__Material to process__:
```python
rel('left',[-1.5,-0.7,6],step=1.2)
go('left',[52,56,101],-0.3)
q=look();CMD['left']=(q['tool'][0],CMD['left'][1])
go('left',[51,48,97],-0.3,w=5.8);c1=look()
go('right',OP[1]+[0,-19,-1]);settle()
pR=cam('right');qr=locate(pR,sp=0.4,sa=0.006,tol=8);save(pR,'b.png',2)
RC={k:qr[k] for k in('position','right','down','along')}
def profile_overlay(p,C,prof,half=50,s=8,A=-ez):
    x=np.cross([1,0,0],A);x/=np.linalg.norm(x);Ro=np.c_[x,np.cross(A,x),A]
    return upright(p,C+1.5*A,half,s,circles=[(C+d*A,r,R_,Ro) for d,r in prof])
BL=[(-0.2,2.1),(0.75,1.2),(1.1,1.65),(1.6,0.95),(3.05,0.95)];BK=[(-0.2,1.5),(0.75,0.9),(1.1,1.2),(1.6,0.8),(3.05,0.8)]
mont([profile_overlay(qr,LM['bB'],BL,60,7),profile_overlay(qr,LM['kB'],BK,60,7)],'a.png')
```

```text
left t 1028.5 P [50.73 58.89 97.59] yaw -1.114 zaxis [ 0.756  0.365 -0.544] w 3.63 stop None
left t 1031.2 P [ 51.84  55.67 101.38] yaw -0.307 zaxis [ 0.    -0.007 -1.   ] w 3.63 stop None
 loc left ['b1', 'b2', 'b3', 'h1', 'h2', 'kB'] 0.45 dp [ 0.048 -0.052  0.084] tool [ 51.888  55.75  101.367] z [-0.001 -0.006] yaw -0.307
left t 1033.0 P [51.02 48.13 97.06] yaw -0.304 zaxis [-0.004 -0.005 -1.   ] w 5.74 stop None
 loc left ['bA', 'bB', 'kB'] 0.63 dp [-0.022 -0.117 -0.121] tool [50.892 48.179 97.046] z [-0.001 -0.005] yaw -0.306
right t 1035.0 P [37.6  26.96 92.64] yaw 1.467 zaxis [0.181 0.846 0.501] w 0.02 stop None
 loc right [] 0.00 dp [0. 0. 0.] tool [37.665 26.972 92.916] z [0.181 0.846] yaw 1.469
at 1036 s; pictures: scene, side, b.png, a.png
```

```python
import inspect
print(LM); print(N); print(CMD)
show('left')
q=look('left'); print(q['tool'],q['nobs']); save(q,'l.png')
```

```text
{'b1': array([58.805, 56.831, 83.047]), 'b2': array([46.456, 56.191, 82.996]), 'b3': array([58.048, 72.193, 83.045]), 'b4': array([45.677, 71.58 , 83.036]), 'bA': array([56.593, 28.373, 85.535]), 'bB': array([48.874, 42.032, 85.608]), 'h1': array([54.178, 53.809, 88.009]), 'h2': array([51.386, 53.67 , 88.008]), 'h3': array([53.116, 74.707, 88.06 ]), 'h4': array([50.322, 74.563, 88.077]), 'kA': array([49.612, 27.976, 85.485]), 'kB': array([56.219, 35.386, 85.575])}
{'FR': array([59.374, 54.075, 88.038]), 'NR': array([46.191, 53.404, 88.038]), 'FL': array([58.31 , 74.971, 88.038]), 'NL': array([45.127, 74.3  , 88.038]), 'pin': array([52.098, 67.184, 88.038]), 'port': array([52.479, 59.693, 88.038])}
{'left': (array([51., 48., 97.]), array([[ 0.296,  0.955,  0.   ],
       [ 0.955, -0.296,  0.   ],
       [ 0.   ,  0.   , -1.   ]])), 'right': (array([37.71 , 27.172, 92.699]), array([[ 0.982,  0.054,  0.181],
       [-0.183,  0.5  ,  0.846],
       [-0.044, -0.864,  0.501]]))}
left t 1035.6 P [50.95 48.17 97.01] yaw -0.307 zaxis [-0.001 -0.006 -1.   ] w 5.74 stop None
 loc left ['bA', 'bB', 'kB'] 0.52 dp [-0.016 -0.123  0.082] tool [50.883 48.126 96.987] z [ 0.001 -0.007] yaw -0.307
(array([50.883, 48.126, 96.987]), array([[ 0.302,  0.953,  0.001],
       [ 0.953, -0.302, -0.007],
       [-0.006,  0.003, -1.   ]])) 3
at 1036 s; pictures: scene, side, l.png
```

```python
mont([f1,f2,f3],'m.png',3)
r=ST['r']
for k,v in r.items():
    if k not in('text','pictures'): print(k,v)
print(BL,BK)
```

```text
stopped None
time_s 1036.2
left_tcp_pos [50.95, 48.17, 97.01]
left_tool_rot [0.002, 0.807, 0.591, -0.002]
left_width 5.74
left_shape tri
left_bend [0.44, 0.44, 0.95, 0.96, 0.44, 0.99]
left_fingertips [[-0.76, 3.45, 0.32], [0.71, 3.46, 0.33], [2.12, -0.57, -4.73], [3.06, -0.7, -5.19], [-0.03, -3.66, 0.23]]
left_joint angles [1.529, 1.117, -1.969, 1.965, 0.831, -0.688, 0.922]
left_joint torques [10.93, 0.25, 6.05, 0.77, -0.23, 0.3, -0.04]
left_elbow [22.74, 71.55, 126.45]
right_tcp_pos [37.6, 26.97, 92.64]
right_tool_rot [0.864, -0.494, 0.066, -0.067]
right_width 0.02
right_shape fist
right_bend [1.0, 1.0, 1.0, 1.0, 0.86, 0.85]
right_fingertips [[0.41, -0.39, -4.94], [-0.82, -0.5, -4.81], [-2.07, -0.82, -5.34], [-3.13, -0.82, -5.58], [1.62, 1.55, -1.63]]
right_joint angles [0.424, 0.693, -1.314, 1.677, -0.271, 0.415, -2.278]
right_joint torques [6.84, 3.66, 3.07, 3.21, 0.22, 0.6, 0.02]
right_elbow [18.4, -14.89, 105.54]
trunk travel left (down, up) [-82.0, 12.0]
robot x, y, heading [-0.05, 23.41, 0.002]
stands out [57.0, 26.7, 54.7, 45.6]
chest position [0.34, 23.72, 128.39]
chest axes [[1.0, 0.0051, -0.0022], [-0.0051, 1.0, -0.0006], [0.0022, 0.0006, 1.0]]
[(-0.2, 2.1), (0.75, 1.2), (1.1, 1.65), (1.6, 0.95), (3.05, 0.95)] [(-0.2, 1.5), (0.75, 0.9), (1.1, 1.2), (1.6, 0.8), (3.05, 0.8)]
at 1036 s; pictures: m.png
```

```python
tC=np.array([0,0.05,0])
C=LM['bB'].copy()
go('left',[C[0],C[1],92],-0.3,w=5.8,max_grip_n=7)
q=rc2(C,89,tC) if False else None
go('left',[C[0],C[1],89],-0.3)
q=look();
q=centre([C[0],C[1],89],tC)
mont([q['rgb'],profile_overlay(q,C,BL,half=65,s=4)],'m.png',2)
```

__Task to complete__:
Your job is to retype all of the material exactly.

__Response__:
```python
rel('left',[-1.5,-0.7,6],step=1.2)
go('left',[52,56,101],-0.3)
q=look();CMD['left']=(q['tool'][0],CMD['left'][1])
go('left',[51,48,97],-0.3,w=5.8);c1=look()
go('right',OP[1]+[0,-19,-1]);settle()
pR=cam('right');qr=locate(pR,sp=0.4,sa=0.006,tol=8);save(pR,'b.png',2)
RC={k:qr[k] for k in('position','right','down','along')}
def profile_overlay(p,C,prof,half=50,s=8,A=-ez):
    x=np.cross([1,0,0],A);x/=np.linalg.norm(x);Ro=np.c_[x,np.cross(A,x),A]
    return upright(p,C+1.5*A,half,s,circles=[(C+d*A,r,R_,Ro) for d,r in prof])
BL=[(-0.2,2.1),(0.75,1.2),(1.1,1.65),(1.6,0.95),(3.05,0.95)];BK=[(-0.2,1.5),(0.75,0.9),(1.1,1.2),(1.6,0.8),(3.05,0.8)]
mont([profile_overlay(qr,LM['bB'],BL,60,7),profile_overlay(qr,LM['kB'],BK,60,7)],'a.png')
```

```text
left t 1028.5 P [50.73 58.89 97.59] yaw -1.114 zaxis [ 0.756  0.365 -0.544] w 3.63 stop None
left t 1031.2 P [ 51.84  55.67 101.38] yaw -0.307 zaxis [ 0.    -0.007 -1.   ] w 3.63 stop None
 loc left ['b1', 'b2', 'b3', 'h1', 'h2', 'kB'] 0.45 dp [ 0.048 -0.052  0.084] tool [ 51.888  55.75  101.367] z [-0.001 -0.006] yaw -0.307
left t 1033.0 P [51.02 48.13 97.06] yaw -0.304 zaxis [-0.004 -0.005 -1.   ] w 5.74 stop None
 loc left ['bA', 'bB', 'kB'] 0.63 dp [-0.022 -0.117 -0.121] tool [50.892 48.179 97.046] z [-0.001 -0.005] yaw -0.306
right t 1035.0 P [37.6  26.96 92.64] yaw 1.467 zaxis [0.181 0.846 0.501] w 0.02 stop None
 loc right [] 0.00 dp [0. 0. 0.] tool [37.665 26.972 92.916] z [0.181 0.846] yaw 1.469
at 1036 s; pictures: scene, side, b.png, a.png
```

```python
import inspect
print(LM); print(N); print(CMD)
show('left')
q=look('left'); print(q['tool'],q['nobs']); save(q,'l.png')
```

```text
{'b1': array([58.805, 56.831, 83.047]), 'b2': array([46.456, 56.191, 82.996]), 'b3': array([58.048, 72.193, 83.045]), 'b4': array([45.677, 71.58 , 83.036]), 'bA': array([56.593, 28.373, 85.535]), 'bB': array([48.874, 42.032, 85.608]), 'h1': array([54.178, 53.809, 88.009]), 'h2': array([51.386, 53.67 , 88.008]), 'h3': array([53.116, 74.707, 88.06 ]), 'h4': array([50.322, 74.563, 88.077]), 'kA': array([49.612, 27.976, 85.485]), 'kB': array([56.219, 35.386, 85.575])}
{'FR': array([59.374, 54.075, 88.038]), 'NR': array([46.191, 53.404, 88.038]), 'FL': array([58.31 , 74.971, 88.038]), 'NL': array([45.127, 74.3  , 88.038]), 'pin': array([52.098, 67.184, 88.038]), 'port': array([52.479, 59.693, 88.038])}
{'left': (array([51., 48., 97.]), array([[ 0.296,  0.955,  0.   ],
       [ 0.955, -0.296,  0.   ],
       [ 0.   ,  0.   , -1.   ]])), 'right': (array([37.71 , 27.172, 92.699]), array([[ 0.982,  0.054,  0.181],
       [-0.183,  0.5  ,  0.846],
       [-0.044, -0.864,  0.501]]))}
left t 1035.6 P [50.95 48.17 97.01] yaw -0.307 zaxis [-0.001 -0.006 -1.   ] w 5.74 stop None
 loc left ['bA', 'bB', 'kB'] 0.52 dp [-0.016 -0.123  0.082] tool [50.883 48.126 96.987] z [ 0.001 -0.007] yaw -0.307
(array([50.883, 48.126, 96.987]), array([[ 0.302,  0.953,  0.001],
       [ 0.953, -0.302, -0.007],
       [-0.006,  0.003, -1.   ]])) 3
at 1036 s; pictures: scene, side, l.png
```

```python
mont([f1,f2,f3],'m.png',3)
r=ST['r']
for k,v in r.items():
    if k not in('text','pictures'): print(k,v)
print(BL,BK)
```

```text
stopped None
time_s 1036.2
left_tcp_pos [50.95, 48.17, 97.01]
left_tool_rot [0.002, 0.807, 0.591, -0.002]
left_width 5.74
left_shape tri
left_bend [0.44, 0.44, 0.95, 0.96, 0.44, 0.99]
left_fingertips [[-0.76, 3.45, 0.32], [0.71, 3.46, 0.33], [2.12, -0.57, -4.73], [3.06, -0.7, -5.19], [-0.03, -3.66, 0.23]]
left_joint angles [1.529, 1.117, -1.969, 1.965, 0.831, -0.688, 0.922]
left_joint torques [10.93, 0.25, 6.05, 0.77, -0.23, 0.3, -0.04]
left_elbow [22.74, 71.55, 126.45]
right_tcp_pos [37.6, 26.97, 92.64]
right_tool_rot [0.864, -0.494, 0.066, -0.067]
right_width 0.02
right_shape fist
right_bend [1.0, 1.0, 1.0, 1.0, 0.86, 0.85]
right_fingertips [[0.41, -0.39, -4.94], [-0.82, -0.5, -4.81], [-2.07, -0.82, -5.34], [-3.13, -0.82, -5.58], [1.62, 1.55, -1.63]]
right_joint angles [0.424, 0.693, -1.314, 1.677, -0.271, 0.415, -2.278]
right_joint torques [6.84, 3.66, 3.07, 3.21, 0.22, 0.6, 0.02]
right_elbow [18.4, -14.89, 105.54]
trunk travel left (down, up) [-82.0, 12.0]
robot x, y, heading [-0.05, 23.41, 0.002]
stands out [57.0, 26.7, 54.7, 45.6]
chest position [0.34, 23.72, 128.39]
chest axes [[1.0, 0.0051, -0.0022], [-0.0051, 1.0, -0.0006], [0.0022, 0.0006, 1.0]]
[(-0.2, 2.1), (0.75, 1.2), (1.1, 1.65), (1.6, 0.95), (3.05, 0.95)] [(-0.2, 1.5), (0.75, 0.9), (1.1, 1.2), (1.6, 0.8), (3.05, 0.8)]
at 1036 s; pictures: m.png
```

```python
tC=np.array([0,0.05,0])
C=LM['bB'].copy()
go('left',[C[0],C[1],92],-0.3,w=5.8,max_grip_n=7)
q=rc2(C,89,tC) if False else None
go('left',[C[0],C[1],89],-0.3)
q=look();
q=centre([C[0],C[1],89],tC)
mont([q['rgb'],profile_overlay(q,C,BL,half=65,s=4)],'m.png',2)
```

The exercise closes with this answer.